The chemokine, IL-8 is a major mediator of inflammation. In the current study, all C. concisus isolates induced transcription of IL-8 in epithelial monolayers (> 2-fold) as has been previously reported for C. jejuni  and C. concisus . Campylobacter jejuni induces epithelial IL-8 secretion by at least two independent mechanisms, one of which requires invasion and the other that is CDT-dependent [19, 34]. We observed that induction of IL-8 transcription by C. concisus was not correlated with invasion. Man et al. also recently showed that three C. concisus strains stimulated production of IL-8 in intestinal epithelial irrespective of their invasive ability . Thus in contrast to C. jejuni, it appears that factors other than invasion or CDT (which appears to be lacking in this species) are responsible for the up-regulation of IL-8 incited by C. concisus. The observation that expression of IL-8 mRNA was greater in epithelial cells treated with isolates from AFLP cluster 1 compared to isolates from cluster 2 was unexpected and suggests that these isolates may have pathogenic potential.
We identified genes encoding S-layer RTX and the zonnula occludins toxin in some of the isolates, confirming initial reports of these toxin genes in C. concisus . Surprisingly, the zot gene was more prevalent in isolates from healthy (80%) compared to diarrheic (22%) humans.

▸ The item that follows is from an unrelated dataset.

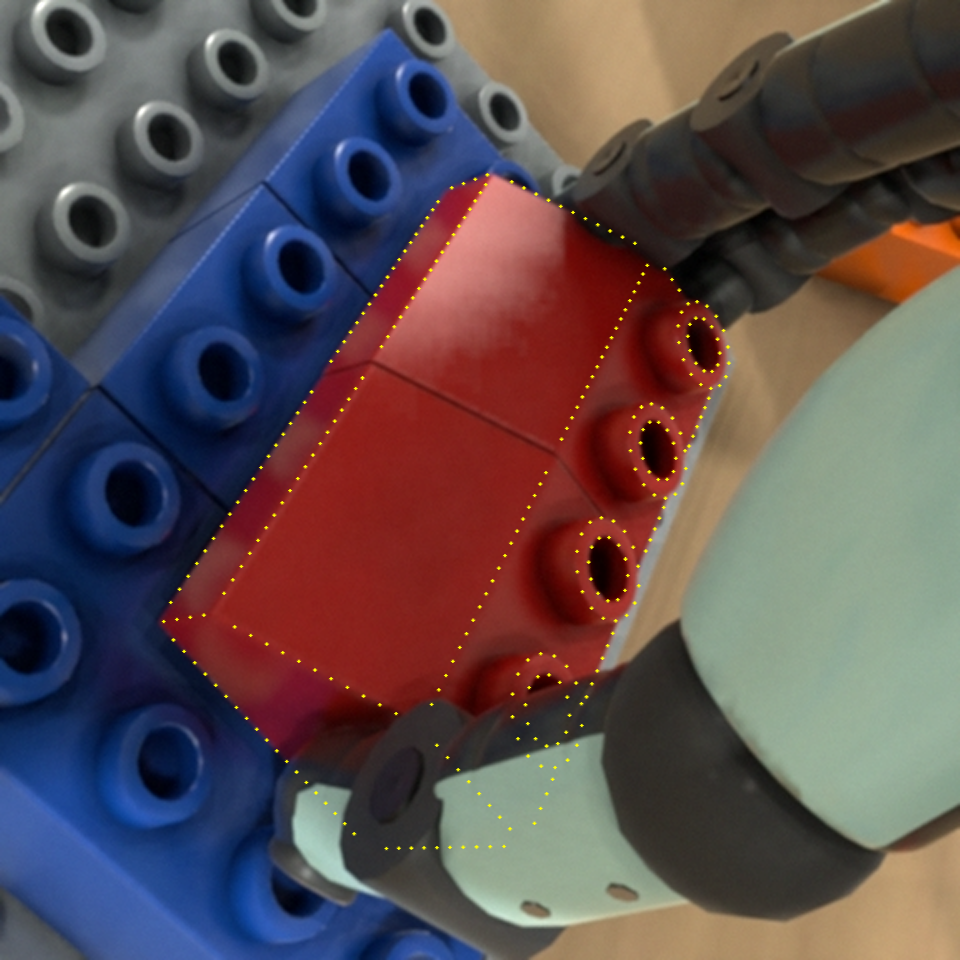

The clinical significance of this observation remains to be determined. Although Zot has been shown to disrupt epithelial tight junctions, we did not observe any changes in permeability or TER of epithelial monolayers throughout the 3 h incubation period for any of the isolates. This is contrary to the observation of Man et al., that C. concisus caused increased epithelial permeability, decreased TER, and loss of membrane-associated zonnula occludens and occludin in epithelial monolayers . Possible reasons for this discrepancy include variation in methodology between the two studies (i.e., Man et al. inoculated Caco-2 cells with an MOI of 200, and assessed barrier function 6 h-post inoculation.).